Sur Twitch, les créateurs et créatrices subissent le cyberharcèlement sans toujours être aidés par la plate-forme de streaming

Sur Twitch, les créateurs et créatrices subissent le cyberharcèlement sans toujours être aidés par la plate-forme de streaming


Un an de prison ferme, dont six mois avec sursis, assorti d’une interdiction d’approcher la victime pendant trois ans. C’est la peine, la première du genre, qui a été prononcée, mercredi 18 mai, par le tribunal correctionnel de Meaux contre un homme accusé d’avoir harcelé la vidéaste française Maghla, streameuse populaire sur la plate-forme de vidéo Twitch. L’homme de 27 ans, qui se considérait « en couple avec elle », lui envoyait « plus de dix messages par jour ».

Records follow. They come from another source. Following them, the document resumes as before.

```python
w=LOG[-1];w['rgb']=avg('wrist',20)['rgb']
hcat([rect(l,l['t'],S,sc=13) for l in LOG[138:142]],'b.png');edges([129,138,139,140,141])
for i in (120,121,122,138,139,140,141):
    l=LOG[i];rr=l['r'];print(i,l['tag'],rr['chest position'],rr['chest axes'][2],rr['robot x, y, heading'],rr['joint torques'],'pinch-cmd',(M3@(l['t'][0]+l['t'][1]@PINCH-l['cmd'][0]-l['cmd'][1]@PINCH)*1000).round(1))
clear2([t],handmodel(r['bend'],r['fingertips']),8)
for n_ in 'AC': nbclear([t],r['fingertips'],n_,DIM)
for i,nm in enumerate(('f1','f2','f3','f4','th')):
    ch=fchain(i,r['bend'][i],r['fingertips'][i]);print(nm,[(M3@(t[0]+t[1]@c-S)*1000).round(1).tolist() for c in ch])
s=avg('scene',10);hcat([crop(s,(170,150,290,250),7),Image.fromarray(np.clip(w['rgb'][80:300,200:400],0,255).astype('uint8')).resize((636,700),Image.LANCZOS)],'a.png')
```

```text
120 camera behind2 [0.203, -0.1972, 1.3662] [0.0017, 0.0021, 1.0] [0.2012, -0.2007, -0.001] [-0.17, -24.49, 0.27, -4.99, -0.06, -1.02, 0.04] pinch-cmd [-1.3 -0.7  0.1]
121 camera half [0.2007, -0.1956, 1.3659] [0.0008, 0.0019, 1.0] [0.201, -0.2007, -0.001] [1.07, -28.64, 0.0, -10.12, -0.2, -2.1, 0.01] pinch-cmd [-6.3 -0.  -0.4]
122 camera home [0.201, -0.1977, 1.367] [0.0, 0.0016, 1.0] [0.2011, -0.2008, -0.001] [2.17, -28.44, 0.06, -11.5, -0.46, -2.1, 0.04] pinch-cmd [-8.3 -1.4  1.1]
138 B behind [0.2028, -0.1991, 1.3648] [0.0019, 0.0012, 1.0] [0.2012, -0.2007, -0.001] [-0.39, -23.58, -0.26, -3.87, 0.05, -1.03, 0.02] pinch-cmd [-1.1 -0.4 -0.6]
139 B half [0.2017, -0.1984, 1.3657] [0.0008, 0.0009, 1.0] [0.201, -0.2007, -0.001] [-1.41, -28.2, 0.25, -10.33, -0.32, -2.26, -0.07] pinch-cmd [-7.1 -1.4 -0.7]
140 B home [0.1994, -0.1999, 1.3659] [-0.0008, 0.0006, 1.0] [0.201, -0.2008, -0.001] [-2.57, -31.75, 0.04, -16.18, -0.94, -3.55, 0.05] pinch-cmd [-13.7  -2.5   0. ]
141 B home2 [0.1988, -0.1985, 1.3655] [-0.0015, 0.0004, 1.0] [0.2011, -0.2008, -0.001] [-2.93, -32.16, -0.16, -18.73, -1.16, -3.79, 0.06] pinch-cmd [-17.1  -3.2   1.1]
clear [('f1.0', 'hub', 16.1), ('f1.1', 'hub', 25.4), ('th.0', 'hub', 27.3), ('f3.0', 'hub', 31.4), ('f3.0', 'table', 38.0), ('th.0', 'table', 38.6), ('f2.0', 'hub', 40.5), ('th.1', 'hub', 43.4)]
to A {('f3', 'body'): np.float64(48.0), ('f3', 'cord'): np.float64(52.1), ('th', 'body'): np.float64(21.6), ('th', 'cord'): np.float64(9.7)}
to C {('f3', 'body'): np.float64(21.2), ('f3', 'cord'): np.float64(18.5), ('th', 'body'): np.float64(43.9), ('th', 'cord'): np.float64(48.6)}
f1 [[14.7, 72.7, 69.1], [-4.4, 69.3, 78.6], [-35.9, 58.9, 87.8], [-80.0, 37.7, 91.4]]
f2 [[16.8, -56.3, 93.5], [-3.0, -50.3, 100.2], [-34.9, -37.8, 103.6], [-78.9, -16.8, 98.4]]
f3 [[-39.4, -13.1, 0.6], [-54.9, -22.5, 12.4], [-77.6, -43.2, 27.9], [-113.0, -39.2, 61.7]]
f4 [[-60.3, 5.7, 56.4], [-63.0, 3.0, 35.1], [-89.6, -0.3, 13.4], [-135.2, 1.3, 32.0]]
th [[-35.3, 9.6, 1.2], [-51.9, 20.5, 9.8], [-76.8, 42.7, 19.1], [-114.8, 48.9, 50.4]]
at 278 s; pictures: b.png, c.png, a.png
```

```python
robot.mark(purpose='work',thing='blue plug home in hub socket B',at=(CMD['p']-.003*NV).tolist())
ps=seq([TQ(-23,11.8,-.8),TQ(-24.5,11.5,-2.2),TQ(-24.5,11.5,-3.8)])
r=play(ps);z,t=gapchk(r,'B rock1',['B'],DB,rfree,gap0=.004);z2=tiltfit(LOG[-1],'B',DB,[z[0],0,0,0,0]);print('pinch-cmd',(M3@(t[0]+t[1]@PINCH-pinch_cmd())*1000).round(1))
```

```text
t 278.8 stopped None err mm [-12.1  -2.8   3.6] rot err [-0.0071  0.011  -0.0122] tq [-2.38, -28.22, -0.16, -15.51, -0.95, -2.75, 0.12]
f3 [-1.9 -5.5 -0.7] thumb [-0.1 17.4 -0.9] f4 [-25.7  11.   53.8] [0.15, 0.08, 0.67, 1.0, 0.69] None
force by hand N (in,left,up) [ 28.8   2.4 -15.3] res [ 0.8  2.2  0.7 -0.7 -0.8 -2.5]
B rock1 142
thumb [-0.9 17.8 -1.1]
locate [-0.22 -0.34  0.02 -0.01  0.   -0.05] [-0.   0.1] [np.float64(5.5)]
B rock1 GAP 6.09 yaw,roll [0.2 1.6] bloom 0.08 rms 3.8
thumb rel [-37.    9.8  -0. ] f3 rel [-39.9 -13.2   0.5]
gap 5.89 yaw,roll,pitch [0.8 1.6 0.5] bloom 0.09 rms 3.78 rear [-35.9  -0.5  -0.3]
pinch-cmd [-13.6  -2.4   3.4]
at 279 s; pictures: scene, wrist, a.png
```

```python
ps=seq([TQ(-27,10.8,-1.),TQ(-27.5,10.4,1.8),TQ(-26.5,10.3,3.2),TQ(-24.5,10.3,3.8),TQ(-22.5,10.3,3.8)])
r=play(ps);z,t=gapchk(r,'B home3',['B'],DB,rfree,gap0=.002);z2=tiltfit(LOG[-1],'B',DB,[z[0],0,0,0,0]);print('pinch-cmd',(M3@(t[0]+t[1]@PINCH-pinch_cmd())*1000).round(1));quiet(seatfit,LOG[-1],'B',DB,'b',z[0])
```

« Rien qu’aujourd’hui [j’étais en live pendant] deux heures, on a dû bannir une dizaine de gars », témoignait il y a quelques mois Maghla lors de l’émission PopCorn, diffusée sur Twitch. Remarques déplacées ou menaces physiques font souvent partie du quotidien des femmes sur la plate-forme vidéo d’Amazon.

Chloé Boels, présidente de l’association Stream’Her, qui vient en aide à plus de 850 streameuses en leur apportant soutien et conseils, revient sur la responsabilité de la plate-forme dans le harcèlement dont elles sont victimes.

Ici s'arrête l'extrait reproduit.